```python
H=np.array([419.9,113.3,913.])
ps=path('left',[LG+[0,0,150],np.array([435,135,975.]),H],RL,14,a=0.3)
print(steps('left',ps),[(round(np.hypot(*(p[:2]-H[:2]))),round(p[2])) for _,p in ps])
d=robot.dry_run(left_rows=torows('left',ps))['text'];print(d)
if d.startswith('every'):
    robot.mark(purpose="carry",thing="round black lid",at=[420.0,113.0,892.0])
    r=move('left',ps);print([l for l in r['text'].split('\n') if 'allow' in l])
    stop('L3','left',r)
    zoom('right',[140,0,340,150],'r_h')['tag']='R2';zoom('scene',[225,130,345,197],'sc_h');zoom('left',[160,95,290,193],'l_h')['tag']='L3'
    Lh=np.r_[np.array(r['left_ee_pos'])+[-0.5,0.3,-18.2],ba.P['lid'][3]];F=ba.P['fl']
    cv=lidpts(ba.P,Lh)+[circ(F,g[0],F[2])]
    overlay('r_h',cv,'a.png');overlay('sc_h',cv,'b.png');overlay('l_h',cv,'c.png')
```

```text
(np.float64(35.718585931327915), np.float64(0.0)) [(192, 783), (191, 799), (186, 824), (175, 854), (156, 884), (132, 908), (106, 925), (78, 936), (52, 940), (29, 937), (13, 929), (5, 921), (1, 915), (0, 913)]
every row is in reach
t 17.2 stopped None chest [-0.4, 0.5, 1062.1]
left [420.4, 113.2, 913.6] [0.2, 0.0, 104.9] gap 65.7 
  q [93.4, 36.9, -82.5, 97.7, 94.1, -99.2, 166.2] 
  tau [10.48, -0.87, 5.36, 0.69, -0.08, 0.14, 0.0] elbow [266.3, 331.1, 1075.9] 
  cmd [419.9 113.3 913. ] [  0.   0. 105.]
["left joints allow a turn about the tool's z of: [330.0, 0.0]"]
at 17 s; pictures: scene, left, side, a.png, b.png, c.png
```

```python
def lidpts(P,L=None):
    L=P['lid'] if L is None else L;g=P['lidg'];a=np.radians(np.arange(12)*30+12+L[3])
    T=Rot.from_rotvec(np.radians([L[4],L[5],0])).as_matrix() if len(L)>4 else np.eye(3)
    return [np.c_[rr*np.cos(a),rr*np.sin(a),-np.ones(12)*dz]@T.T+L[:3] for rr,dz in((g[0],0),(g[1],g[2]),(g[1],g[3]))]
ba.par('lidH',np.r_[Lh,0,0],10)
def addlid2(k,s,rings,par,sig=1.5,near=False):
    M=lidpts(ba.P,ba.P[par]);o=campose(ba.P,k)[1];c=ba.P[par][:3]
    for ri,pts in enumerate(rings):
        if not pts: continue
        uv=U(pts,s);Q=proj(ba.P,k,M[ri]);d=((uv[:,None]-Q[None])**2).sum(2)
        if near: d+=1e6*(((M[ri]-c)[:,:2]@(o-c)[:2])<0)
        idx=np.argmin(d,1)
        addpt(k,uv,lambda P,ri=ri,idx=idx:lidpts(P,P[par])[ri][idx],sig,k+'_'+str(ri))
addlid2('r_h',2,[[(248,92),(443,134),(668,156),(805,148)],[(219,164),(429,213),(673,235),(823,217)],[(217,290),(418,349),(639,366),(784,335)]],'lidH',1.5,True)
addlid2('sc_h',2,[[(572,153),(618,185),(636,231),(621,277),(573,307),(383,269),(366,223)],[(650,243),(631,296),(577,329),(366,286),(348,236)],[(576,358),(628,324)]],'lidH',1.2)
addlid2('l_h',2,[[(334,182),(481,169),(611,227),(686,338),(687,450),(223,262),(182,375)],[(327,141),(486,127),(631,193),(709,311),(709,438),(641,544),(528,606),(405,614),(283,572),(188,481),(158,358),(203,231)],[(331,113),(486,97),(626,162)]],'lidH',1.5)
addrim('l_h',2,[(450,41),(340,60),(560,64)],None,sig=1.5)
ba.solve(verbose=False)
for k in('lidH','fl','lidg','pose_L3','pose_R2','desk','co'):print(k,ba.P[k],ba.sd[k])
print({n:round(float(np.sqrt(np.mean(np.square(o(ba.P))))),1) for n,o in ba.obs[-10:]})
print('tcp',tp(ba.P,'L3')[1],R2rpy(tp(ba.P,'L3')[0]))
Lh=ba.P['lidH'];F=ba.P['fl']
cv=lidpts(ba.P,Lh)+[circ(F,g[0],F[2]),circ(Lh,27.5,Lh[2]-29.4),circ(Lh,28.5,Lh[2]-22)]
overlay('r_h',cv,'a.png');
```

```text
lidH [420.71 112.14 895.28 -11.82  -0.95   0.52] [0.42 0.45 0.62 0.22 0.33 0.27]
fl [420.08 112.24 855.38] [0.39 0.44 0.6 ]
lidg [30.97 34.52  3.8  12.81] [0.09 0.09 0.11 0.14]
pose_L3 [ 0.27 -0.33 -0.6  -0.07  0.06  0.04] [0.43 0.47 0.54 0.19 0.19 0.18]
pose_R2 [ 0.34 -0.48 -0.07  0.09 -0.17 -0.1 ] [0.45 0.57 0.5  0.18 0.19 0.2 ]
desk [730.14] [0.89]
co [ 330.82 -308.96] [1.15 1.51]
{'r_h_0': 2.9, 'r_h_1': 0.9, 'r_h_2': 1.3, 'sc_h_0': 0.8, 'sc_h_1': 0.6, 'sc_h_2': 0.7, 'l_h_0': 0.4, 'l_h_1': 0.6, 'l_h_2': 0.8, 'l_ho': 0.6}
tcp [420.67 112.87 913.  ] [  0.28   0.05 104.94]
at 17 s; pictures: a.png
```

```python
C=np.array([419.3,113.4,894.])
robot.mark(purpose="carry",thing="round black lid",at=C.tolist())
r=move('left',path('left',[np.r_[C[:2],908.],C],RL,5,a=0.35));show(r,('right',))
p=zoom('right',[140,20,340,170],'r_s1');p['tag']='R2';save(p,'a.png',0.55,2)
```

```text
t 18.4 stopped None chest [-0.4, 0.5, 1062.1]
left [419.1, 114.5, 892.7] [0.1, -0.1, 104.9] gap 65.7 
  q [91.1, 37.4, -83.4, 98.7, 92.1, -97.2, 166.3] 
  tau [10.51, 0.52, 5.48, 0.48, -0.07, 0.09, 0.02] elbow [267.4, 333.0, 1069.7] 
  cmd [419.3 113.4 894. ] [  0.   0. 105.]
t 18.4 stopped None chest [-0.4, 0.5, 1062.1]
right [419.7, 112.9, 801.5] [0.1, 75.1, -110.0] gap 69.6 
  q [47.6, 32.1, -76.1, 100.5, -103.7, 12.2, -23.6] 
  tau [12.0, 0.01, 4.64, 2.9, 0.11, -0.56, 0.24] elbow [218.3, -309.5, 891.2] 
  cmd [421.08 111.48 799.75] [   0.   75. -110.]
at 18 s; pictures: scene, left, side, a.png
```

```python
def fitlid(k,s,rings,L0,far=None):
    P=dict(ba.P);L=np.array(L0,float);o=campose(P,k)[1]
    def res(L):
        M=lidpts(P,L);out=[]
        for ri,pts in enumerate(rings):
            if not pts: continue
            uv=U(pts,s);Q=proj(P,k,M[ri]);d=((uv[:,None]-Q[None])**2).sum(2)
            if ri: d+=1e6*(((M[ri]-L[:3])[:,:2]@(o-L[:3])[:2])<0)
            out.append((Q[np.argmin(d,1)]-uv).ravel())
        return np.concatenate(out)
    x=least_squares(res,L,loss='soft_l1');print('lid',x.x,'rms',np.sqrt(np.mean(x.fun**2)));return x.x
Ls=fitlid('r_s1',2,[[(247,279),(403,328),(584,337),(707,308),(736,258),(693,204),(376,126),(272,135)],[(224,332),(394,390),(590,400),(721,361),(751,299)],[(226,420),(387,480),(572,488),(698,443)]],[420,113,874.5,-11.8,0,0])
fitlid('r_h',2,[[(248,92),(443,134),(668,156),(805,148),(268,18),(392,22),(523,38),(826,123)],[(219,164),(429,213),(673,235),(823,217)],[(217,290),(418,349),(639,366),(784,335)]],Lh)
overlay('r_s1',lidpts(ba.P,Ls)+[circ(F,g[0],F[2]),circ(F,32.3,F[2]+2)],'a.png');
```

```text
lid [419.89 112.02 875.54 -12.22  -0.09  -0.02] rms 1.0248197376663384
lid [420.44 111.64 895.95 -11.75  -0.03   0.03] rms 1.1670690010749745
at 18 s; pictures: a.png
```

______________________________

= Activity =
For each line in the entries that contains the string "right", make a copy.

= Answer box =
    zoom('right',[140,0,340,150],'r_h')['tag']='R2';zoom('scene',[225,130,345,197],'sc_h');zoom('left',[160,95,290,193],'l_h')['tag']='L3'
r=move('left',path('left',[np.r_[C[:2],908.],C],RL,5,a=0.35));show(r,('right',))
p=zoom('right',[140,20,340,170],'r_s1');p['tag']='R2';save(p,'a.png',0.55,2)
right [419.7, 112.9, 801.5] [0.1, 75.1, -110.0] gap 69.6 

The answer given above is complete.